Basically the law of equivalence wants you to balance the equivalents that are involved in your reaction. I'd like you to view you reactions in two parts, the oxidation and reduction halves. I see:
$$\begin{align} \ce{I- -> I2} \tag{oxidation} \\
\ce{IO3- -> I2}\tag{reduction} \end{align}$$
In other words, we've just discovered a (reverse disproportionation?) comproportionation reaction. The change in the oxidation state of iodine in the oxidation part is $-1 \to 0 $ ($\Delta_{o.s.} = 1$) and for the reduction half it's $+5 \to 0$ ($\Delta_{o.s.} = 5$). So far so good.
Usually, the questioner would provide you with the number of moles of each species and you're done with number of moles times the n-factor. Nevertheless, let's try to give it a shot. I'm balancing this equation:
$$\ce{1KIO3 + 5KI + 3H2SO4 \to 3I2 + 3K2SO4 + 3H2O}$$
This means for $1$ mole of $\ce{KIO3}$ to react, you'll need $5$ moles of $\ce{KI}$. As this is a proportion, converting it to an absolute value, I'd say you've $1n$ moles of $\ce{KIO3}$ and $5n$ moles of $\ce{KI}$.
So if I try to equate the gram-equivalents, I'll have $1n \times 5 = 5n \times 1$. In other words, $\text{Eq.}_{\ce{KIO3}} = \text{Eq.}_{\ce{KI}}$
I've heard that the law of chemical equivalence states that the gram equivalence of each of the reactants equals the gram equivalence of each of the products.
Law of equivalence is even more fun, for a balanced chemical reaction:
$$ \ce{aA + bB -> cC + dD}$$
Equivalents of every species will be equal. Mathematically,
Equivalents of A = Equivalents of B = Equivalents of C = Equivalents of D
will hold.
Why aren't the gram equivalents of $\ce{H2SO4}$ equal to that of water?

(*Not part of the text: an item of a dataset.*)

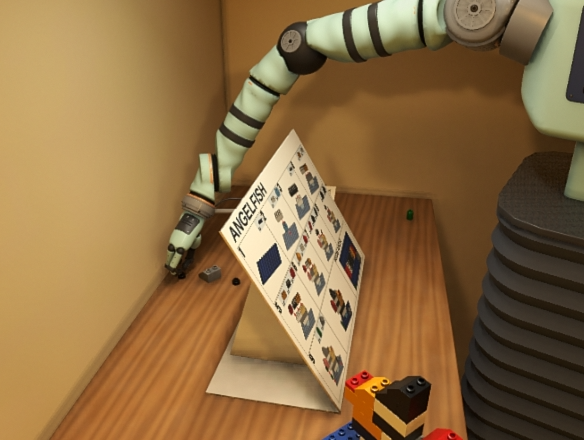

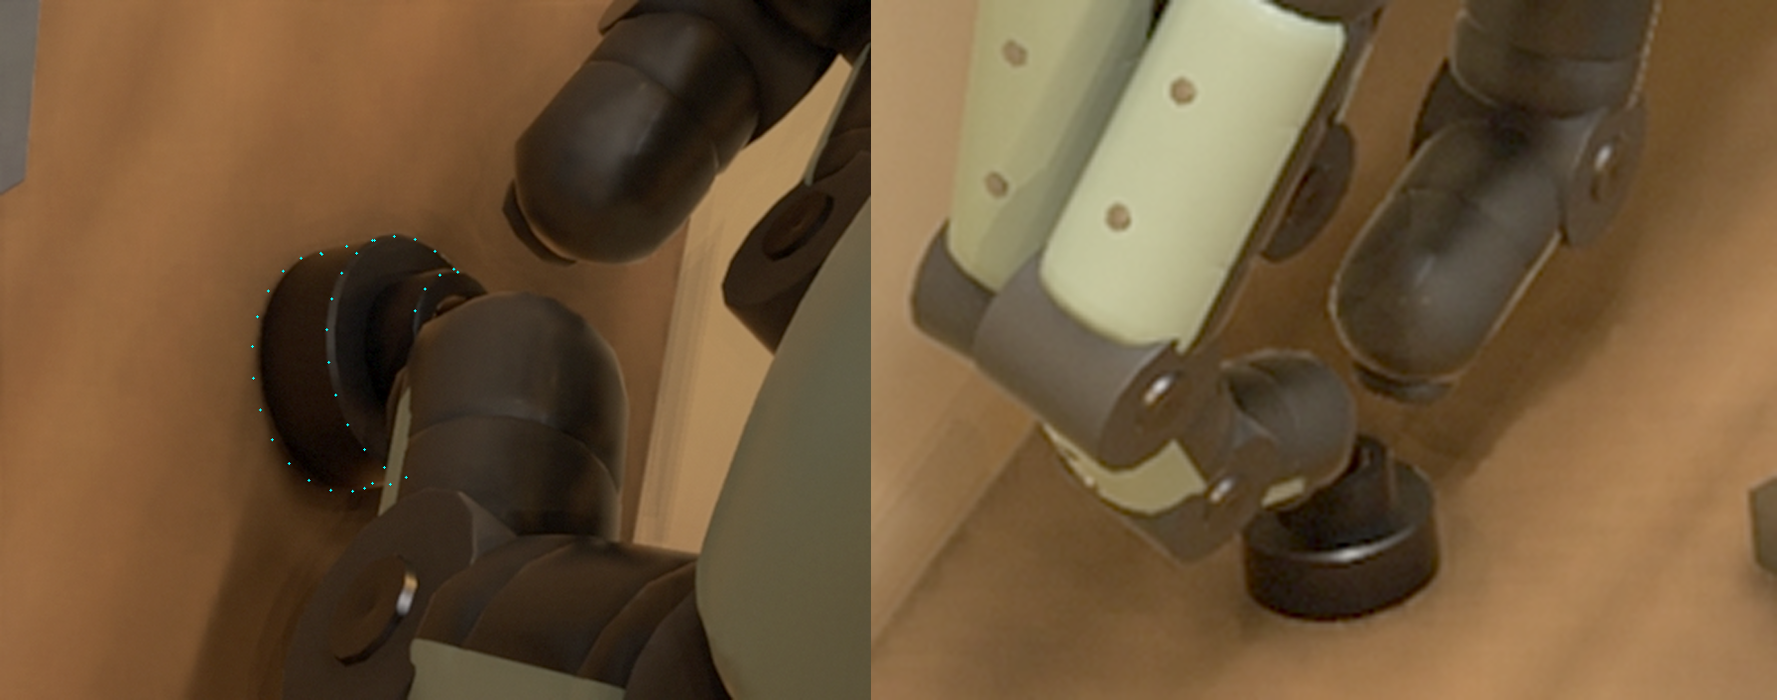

You need to strip your equation of the spectating species. For instance $\ce{H2SO4}$ is primarily here because it acts as a medium-provider, it makes the solution acidic. Neither $\ce{SO4^2-}$ nor $\ce{H+}$ underwent any oxidation/reduction so applying the equivalent concept makes no sense in this case.